Dietary advanced glycation end products and their role in health and disease

Abstract

Over the past 2 decades there has been increasing evidence supporting an important contribution from food-derived advanced glycation end products (AGEs) to the body pool of AGEs and therefore increased oxidative stress and inflammation, processes that play a major role in the causation of chronic diseases. A 3-d symposium (1st Latin American Symposium of AGEs) to discuss this subject took place in Guanajuato, Mexico, on 1-3 October 2014 with the participation of researchers from several countries. This review is a summary of the different presentations and subjects discussed, and it is divided into 4 sections. The first section deals with current general knowledge about AGEs. The second section dwells on mechanisms of action of AGEs, with special emphasis on the receptor for advanced glycation end products and the potential role of AGEs in neurodegenerative diseases. The third section discusses different approaches to decrease the AGE burden. The last section discusses current methodologic problems with measurement of AGEs in different samples. The subject under discussion is complex and extensive and cannot be completely covered in a short review. Therefore, some areas of interest have been left out because of space. However, we hope this review illustrates currently known facts about dietary AGEs as well as pointing out areas that require further research.

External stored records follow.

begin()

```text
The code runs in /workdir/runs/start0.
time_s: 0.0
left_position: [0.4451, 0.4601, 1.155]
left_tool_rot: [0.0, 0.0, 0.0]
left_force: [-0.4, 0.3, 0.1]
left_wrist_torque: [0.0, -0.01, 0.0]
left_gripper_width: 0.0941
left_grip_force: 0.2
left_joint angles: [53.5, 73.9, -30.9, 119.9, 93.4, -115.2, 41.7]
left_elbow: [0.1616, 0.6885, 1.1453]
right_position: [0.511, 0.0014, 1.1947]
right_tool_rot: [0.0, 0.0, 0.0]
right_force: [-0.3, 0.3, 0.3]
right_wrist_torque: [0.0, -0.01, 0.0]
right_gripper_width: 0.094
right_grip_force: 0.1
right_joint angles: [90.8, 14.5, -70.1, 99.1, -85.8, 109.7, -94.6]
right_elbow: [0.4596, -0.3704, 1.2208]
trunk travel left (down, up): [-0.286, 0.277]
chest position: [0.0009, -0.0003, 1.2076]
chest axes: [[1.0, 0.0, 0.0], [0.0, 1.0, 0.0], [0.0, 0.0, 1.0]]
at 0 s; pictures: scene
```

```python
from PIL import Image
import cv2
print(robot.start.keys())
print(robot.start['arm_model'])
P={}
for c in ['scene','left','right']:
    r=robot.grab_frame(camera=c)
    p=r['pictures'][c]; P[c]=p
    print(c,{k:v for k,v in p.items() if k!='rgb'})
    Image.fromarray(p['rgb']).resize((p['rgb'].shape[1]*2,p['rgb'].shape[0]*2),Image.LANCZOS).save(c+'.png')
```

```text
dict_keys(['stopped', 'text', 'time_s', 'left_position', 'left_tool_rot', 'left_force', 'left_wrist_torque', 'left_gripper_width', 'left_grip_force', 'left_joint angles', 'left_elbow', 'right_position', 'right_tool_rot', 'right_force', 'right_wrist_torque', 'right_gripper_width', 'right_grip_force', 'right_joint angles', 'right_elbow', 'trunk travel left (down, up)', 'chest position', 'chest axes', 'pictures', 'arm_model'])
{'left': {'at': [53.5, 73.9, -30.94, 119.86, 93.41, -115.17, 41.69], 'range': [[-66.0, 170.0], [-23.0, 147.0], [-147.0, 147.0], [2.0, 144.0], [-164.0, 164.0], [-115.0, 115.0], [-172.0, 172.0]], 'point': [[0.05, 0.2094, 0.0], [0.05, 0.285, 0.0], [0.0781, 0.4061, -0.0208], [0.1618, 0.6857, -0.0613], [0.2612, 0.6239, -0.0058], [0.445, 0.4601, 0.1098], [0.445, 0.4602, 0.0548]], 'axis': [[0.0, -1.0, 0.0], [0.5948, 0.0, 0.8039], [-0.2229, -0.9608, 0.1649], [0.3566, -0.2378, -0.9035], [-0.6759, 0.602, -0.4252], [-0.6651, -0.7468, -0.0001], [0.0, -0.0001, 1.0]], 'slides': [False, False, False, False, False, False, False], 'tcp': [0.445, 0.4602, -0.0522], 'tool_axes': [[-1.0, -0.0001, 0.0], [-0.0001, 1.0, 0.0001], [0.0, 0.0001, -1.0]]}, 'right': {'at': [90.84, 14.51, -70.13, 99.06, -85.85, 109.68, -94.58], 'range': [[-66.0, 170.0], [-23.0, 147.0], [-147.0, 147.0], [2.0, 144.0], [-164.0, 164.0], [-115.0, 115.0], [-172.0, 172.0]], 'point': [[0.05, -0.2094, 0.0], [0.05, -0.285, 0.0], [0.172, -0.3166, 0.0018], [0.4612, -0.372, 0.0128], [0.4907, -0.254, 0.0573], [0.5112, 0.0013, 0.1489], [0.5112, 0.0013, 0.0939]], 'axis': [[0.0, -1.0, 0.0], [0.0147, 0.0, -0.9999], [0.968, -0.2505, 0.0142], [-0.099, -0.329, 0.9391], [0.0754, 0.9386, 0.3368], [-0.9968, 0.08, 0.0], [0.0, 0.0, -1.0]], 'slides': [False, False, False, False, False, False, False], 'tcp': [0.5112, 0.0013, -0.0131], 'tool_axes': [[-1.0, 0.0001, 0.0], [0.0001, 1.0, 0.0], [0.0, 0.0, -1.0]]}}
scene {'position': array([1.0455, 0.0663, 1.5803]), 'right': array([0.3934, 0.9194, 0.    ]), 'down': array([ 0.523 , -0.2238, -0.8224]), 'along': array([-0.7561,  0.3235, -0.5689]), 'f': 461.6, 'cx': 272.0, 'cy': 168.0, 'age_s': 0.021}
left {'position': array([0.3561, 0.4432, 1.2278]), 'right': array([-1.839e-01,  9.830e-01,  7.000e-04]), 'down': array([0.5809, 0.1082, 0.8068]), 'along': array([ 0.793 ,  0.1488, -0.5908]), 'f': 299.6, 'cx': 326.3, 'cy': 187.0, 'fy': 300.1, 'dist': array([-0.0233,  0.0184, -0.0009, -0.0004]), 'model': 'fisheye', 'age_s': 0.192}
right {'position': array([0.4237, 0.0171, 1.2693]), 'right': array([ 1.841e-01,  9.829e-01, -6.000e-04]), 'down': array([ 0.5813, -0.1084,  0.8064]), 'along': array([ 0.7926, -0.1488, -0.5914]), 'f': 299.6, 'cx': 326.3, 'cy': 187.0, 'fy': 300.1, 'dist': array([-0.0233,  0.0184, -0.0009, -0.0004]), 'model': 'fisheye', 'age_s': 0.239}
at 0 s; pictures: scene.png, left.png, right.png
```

Keywords: RAGE; inflammation; insulin resistance; nutraceutical; nutrition; oxidative stress.

FIGURE 1

Different pathways of AGE formation. This figure schematically depicts the traditional Maillard reaction leading to AGE formation through the initial reaction between reducing sugars and the free amino group of a protein going through the stages of Schiff base and Amadori product formation. The figure also illustrates the many other different pathways that may lead to the formation of AGEs, even in the absence of glucose. AGE, advanced glycation end product; CML, carboxymethyllysine; MG-H1, methylglyoxal-derived hydroimidazolone 1.

FIGURE 2

RAGE, its ligands, and its main signaling pathways enhance oxidative stress. RAGE is a pattern-recognition protein belonging to the immunoglobulin superfamily of receptors. RAGE recognizes a diversity of ligands encompassing endogenous and food-derived AGEs, DNA, RNA, amyloid fibrils, HMGB1, the leukocyte integrin Mac-1, S100 calgranulins, and modified LDL. Upon activation, RAGE activates NADP oxidase and signaling with activation of NF-κB inducing oxidative stress and inflammation. RAGE increases ROS via NAD(P)H oxidase. RAGE also signals via PI-3K, Ki-Ras, and Erk1 and Erk2. These pathways stimulate the translocation of NF-κB from the cytoplasm to the nucleus in a coordinated manner. Activation produces inflammation and tissue injury sustained by a RAGE-dependent expression of proinflammatory mediators such as MCP-1 and VCAM-1. sRAGEs that bear the ligand-binding domains are present in the circulation and may act as decoy molecules or be surrogate biomarkers. ADAM10, a disintegrin and metalloprotease domain–containing protein 10; AGE, advanced glycation end product; Erk1, extracellular signal-regulated kinase 1; Erk2, extracellular signal-regulated kinase 2; HMGB1, high-mobility group box 1; Ki-Ras, Kirsten rat sarcoma viral oncogene homolog; MCP-1, monocyte chemoattractant protein 1; mDial1, mammalian diaphanous 1; MMP, matrix metalloproteases; PI-3K, phosphatidylinositol-3 kinase; RAGE, receptor for advanced glycation end products; ROS, reactive oxygen species; sRAGE, soluble receptor for advanced glycation end products; VCAM-1, vascular cell adhesion molecule 1.